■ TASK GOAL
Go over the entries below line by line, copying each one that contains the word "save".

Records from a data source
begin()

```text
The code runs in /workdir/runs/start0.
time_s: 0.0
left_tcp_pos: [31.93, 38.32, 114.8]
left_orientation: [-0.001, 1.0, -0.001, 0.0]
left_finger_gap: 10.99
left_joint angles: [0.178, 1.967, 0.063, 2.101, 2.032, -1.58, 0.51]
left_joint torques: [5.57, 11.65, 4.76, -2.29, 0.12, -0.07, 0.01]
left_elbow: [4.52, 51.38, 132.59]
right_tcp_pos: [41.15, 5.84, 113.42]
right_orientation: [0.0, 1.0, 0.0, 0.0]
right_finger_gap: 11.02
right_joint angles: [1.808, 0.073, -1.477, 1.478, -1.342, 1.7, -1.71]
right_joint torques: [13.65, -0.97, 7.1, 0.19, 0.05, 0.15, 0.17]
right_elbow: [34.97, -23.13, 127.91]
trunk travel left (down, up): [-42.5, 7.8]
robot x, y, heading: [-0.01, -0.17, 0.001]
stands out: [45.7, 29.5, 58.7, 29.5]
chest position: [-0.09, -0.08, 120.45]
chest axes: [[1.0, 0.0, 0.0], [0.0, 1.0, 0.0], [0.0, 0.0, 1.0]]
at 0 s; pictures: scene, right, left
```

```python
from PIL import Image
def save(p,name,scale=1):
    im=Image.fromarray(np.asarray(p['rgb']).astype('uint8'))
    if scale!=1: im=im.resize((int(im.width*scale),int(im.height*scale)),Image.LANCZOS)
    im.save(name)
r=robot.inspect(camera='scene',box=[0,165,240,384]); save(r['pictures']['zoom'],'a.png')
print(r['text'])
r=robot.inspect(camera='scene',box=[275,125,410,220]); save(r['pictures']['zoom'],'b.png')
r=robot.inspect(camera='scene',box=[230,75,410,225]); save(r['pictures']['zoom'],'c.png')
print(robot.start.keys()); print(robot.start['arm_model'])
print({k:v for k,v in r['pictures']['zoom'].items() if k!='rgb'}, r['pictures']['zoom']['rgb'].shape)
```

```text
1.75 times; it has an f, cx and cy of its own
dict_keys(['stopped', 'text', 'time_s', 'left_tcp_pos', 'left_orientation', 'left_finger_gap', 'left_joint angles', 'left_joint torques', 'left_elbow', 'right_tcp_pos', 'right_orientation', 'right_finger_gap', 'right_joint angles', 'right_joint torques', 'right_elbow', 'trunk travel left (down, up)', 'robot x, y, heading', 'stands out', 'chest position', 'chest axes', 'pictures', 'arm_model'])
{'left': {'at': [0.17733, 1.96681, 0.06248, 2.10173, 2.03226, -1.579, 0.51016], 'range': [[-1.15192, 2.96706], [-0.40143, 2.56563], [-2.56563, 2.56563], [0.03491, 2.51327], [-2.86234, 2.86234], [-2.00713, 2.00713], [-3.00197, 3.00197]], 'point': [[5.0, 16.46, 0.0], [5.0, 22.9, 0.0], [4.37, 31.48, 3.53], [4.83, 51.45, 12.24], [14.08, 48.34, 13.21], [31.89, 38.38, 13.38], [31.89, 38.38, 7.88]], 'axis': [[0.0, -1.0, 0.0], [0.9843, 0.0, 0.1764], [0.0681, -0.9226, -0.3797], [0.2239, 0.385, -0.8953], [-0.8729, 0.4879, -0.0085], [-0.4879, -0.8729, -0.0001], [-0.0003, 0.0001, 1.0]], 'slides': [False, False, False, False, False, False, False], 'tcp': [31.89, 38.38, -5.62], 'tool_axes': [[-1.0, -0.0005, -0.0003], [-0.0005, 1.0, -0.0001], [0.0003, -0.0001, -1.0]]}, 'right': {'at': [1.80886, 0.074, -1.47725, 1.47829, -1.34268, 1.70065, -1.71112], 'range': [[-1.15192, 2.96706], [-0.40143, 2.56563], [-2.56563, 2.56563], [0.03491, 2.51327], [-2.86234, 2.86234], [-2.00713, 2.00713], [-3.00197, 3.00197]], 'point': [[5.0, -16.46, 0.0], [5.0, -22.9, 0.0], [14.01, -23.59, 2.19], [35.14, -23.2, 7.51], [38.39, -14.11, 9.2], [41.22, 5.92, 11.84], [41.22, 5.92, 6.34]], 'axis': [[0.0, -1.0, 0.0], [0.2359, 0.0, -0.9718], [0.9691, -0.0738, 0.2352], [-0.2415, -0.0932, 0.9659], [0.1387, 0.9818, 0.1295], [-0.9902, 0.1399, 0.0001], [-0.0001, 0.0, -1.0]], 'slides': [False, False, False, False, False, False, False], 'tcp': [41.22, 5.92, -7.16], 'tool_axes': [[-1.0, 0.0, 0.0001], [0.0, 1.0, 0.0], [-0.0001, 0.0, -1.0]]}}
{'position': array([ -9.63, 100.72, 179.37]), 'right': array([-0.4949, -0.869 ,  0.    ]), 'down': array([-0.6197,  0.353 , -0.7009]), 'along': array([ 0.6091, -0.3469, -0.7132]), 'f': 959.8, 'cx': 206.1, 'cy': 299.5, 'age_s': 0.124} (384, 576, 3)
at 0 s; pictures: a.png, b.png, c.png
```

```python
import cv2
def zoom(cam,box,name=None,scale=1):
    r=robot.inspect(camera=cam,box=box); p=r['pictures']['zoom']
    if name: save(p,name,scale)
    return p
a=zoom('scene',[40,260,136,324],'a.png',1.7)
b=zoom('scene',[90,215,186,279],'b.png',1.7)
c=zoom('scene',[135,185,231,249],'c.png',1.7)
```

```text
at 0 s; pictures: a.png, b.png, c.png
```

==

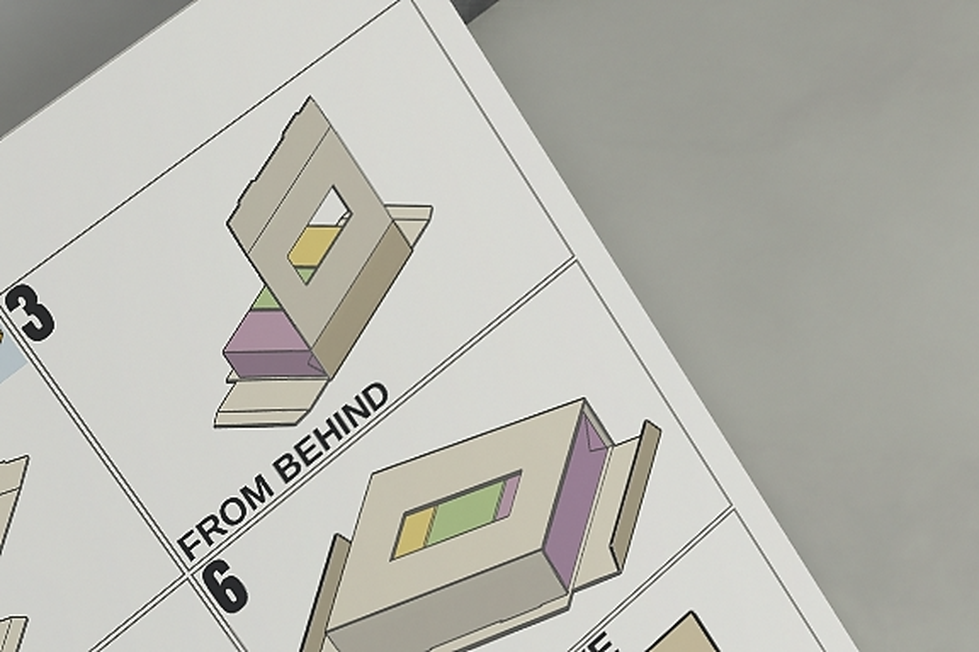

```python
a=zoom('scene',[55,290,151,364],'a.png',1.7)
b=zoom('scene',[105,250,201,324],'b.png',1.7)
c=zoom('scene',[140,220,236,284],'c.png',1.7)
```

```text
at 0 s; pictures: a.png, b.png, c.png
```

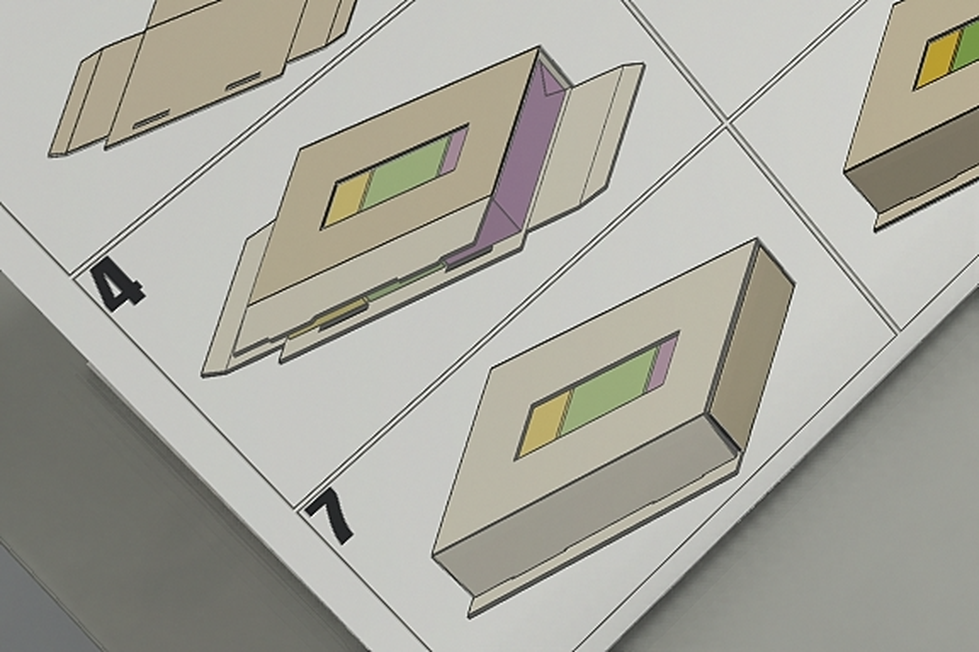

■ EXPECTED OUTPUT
def save(p,name,scale=1):
    im.save(name)
r=robot.inspect(camera='scene',box=[0,165,240,384]); save(r['pictures']['zoom'],'a.png')
r=robot.inspect(camera='scene',box=[275,125,410,220]); save(r['pictures']['zoom'],'b.png')
r=robot.inspect(camera='scene',box=[230,75,410,225]); save(r['pictures']['zoom'],'c.png')
    if name: save(p,name,scale)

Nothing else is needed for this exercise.